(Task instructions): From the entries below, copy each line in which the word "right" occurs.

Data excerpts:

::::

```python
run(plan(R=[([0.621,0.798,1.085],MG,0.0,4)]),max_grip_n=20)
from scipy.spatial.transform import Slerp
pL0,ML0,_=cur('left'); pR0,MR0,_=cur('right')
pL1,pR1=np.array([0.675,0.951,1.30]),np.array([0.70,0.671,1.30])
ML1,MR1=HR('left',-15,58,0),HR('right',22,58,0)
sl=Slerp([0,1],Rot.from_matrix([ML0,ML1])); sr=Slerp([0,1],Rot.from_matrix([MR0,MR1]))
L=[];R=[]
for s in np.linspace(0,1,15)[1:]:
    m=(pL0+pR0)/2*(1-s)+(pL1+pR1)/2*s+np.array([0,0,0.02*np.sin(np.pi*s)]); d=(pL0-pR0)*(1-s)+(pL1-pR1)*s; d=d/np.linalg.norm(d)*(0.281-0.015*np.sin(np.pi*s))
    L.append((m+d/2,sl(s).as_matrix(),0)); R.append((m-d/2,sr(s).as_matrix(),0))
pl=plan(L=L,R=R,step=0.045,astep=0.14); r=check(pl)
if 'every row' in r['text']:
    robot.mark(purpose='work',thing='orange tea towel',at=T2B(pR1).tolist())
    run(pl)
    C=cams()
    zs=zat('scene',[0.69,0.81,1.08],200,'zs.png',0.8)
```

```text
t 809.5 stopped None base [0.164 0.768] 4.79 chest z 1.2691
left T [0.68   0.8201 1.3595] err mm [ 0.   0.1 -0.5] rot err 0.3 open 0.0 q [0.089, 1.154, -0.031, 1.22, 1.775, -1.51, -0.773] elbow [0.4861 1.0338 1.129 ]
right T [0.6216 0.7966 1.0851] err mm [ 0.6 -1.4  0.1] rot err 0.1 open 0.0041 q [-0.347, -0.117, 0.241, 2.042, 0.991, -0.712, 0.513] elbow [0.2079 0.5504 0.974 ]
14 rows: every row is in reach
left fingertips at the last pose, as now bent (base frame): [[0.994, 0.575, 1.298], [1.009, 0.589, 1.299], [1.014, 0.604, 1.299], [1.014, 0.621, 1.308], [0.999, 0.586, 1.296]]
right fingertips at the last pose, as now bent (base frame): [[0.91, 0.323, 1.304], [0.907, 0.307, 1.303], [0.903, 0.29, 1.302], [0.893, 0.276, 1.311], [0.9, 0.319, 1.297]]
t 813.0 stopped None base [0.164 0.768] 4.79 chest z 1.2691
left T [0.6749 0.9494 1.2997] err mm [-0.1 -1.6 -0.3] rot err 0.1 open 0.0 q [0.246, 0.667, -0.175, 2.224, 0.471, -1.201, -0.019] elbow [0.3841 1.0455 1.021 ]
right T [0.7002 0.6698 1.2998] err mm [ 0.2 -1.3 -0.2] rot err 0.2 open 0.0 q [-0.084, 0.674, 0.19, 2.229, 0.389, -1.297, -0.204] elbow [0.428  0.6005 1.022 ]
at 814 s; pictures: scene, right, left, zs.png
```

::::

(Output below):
pL0,ML0,_=cur('left'); pR0,MR0,_=cur('right')
ML1,MR1=HR('left',-15,58,0),HR('right',22,58,0)
right T [0.6216 0.7966 1.0851] err mm [ 0.6 -1.4  0.1] rot err 0.1 open 0.0041 q [-0.347, -0.117, 0.241, 2.042, 0.991, -0.712, 0.513] elbow [0.2079 0.5504 0.974 ]
right fingertips at the last pose, as now bent (base frame): [[0.91, 0.323, 1.304], [0.907, 0.307, 1.303], [0.903, 0.29, 1.302], [0.893, 0.276, 1.311], [0.9, 0.319, 1.297]]
right T [0.7002 0.6698 1.2998] err mm [ 0.2 -1.3 -0.2] rot err 0.2 open 0.0 q [-0.084, 0.674, 0.19, 2.229, 0.389, -1.297, -0.204] elbow [0.428  0.6005 1.022 ]
at 814 s; pictures: scene, right, left, zs.png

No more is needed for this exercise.